The table of contents is simple but thrilling for me, the book’s five chapters all themes and topics of great interest: Books and Islands, Islands, Rock Paintings, Books, and Home.

If the other titles in the series (from National Geographic)  are even half of what this volume appears to be, even at first glance, I’m not about to cross off one book from my TBR, but about to add twenty-three to it.

Books Islands ErdrichNonetheless, I’ve plucked this book from my TBR not, in this instance, for its bookishness, but for its Louise-Erdrich-ness. Because this year I am making good on my promise to myself to read and reread her books.

Beginning with Tracks, it was clear this would be a project which would require both attention and curiosity, which is appropriate because it would seem that the author possesses both qualitites in quantity.

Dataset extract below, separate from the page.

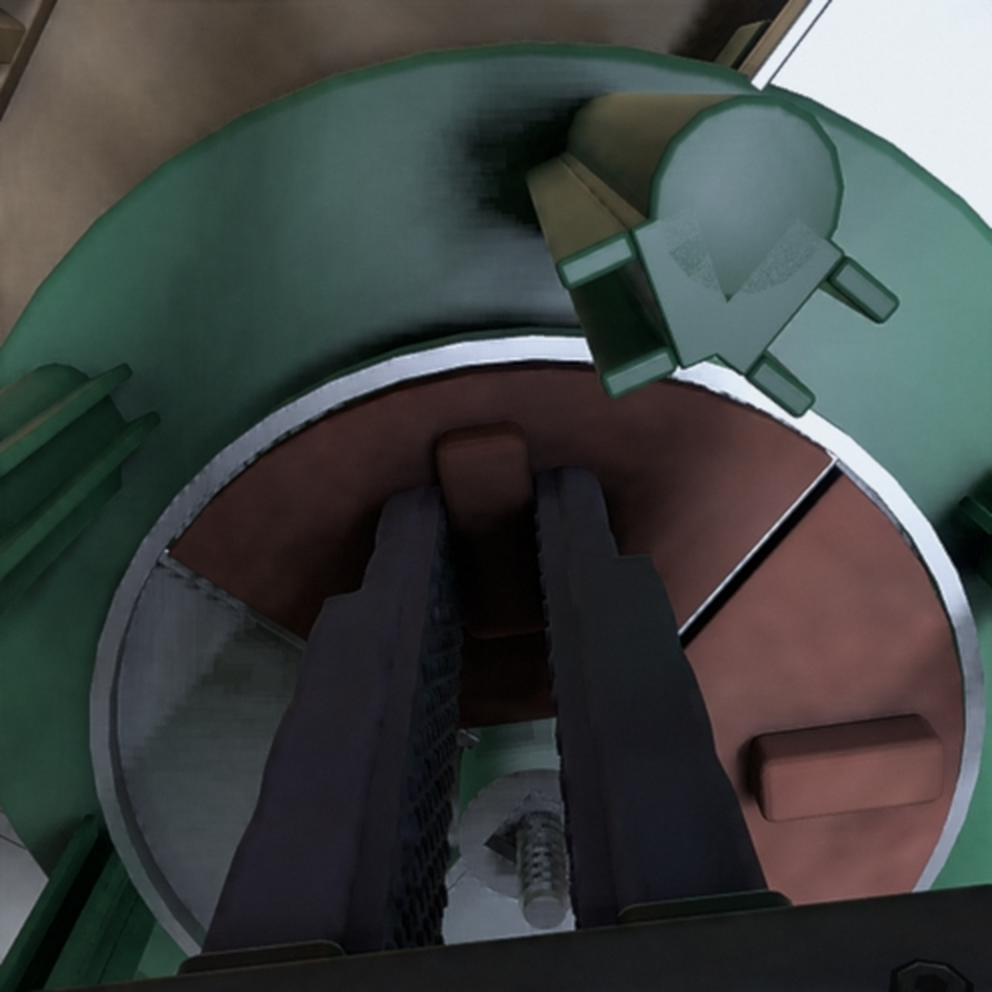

Books & Islands begins quietly, with a packing scene, preparations for a journey. It’s fitting, this talk of difficulty with leavetaking at the beginning, given the volume’s concluding theme: home. (And, yes, you were probably wondering if she tells you which books she packed: that’s just what a bookish person would wonder. And, yes, she does.)

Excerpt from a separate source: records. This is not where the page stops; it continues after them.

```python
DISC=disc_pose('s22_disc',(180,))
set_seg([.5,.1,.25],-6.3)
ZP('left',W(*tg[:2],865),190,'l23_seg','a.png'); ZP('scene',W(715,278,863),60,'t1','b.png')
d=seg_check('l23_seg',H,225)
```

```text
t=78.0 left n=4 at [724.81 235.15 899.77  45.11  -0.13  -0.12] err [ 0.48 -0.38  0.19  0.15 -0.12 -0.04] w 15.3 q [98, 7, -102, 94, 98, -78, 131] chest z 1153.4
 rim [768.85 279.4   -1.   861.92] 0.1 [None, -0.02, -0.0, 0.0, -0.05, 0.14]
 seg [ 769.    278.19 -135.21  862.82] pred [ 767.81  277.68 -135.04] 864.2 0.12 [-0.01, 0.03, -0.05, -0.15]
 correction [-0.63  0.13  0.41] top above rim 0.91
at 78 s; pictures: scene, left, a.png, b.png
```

This is the kind of quiet satisfaction readers can expect to find here. It isn’t all spelled out. In some ways, the volume appears to be a rather superficial collection of musings and observations about a trip (partly by road and partly by lake and partly by inward motion).  But this is an invitation to settle in and allow the journey to unfold.

From the very beginning, readers are reminded that their worldview can shift easily. On the first page, there is a small inset map which displays both Canada and the United States, with an even smaller rectangle drawn in solid black roughly in the middle.

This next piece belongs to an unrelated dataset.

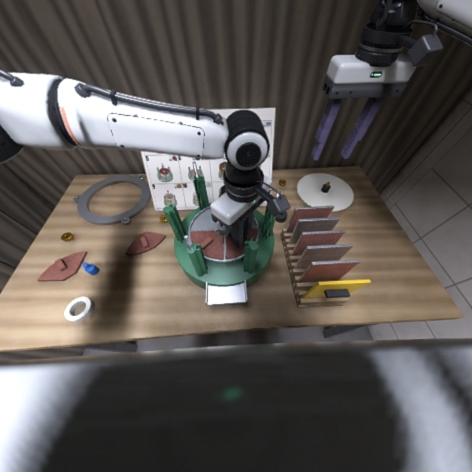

The full-page map, however, is titled “Ojibwe Country”. Covering parts of land now called Ontario and Minnesota, provinces of two neighbouring countries, these words are scattered across a homeland (although the reserve territories are marked as well).

This is the land readers will travel with Louise Erdrich, when she is 48 years old and her baby is 18 months old, often nursing while they travel, through the territories on the map and in the TOC.

At first, I wasn’t certain about my connection to her as a narrator. Yes, she says some things which are immediately inviting. Like, “I cannot imagine home without an overflow of books.” And when she talks about how books are the primary decorating motif in her house? Well, yes, of course.

But there is often a moment when I begin to read a bookish book in which I am sharply disappointed because the writer does not have exactly the same kind of bookishness as I do. After all, I’ve come to this kind of volume often because I’m yearning for that kind of bookish connection. And when the writer talks about books I don’t recognise, at first I’m put off a little. Maybe we can’t be friends, I worry.

This is foolishness on my part, which was even more strongly evident in this case, because it was the chapters on rock paintings and language which secured this book in the “long to have” column in my reader’s imagination. (Possibly I would have felt a sense of kinship with only these sections, but I think the bookishness was important too, and now it’s impossible for me to separate the different facets of the story from her as a storyteller.)

Perhaps this isn’t entirely surprising. I planned a vacation in my twenties around an image I’d seen of rock paintings in an Ontario lake. (And I didn’t plan it well enough, because I visited too early in May to travel to the paintings by boat and had to peer at them from a considerable distance on one of the rainiest days imaginable; I still have a photograph of a bench near the waterline half-submerged, because the rain was falling so fast, so fierce.)

But these passages in Louise Erdrich’s book are more about the stories than about the rocks themselves. About, for instance, the story told by Tobasonakwut (her sun dancer, who is a community healer, politican, teacher and negotiator) about his father. “The Creator is the lake and we are the waves in the lake.”

It’s also about her experience learning Ojibwemowin, the language her grandfather spoke fluently, but which she had to learn from the tapes produced by Ojibwe anthropologist Basil Johnson (rather than from family or nearby community members). This is a language of action (befitting a people always on the move), a language of verbs (for how can you carry so many nouns) and a language of human relationships (with up to 6,000 forms for each verb to express those relationships between nouns).

While reading about these subjects, it’s rare that a single sentence stands out. I would reach a powerful passage and unstick the sticky-flag and prepare to place it, but the passage would go on and on, until I realised that I simply couldn’t extract a single element to preserve. I simply wanted to reread the piece as a whole.

This is true for the descriptions of her home library, of the library on the island (which contained some 11,000 books and includes a ghost book – yup!) and that of her bookstore: this is a volume to which I would love to return, at a whim, as a whole.

I look forward to finding a copy. In the meantime, you might like to find one as well?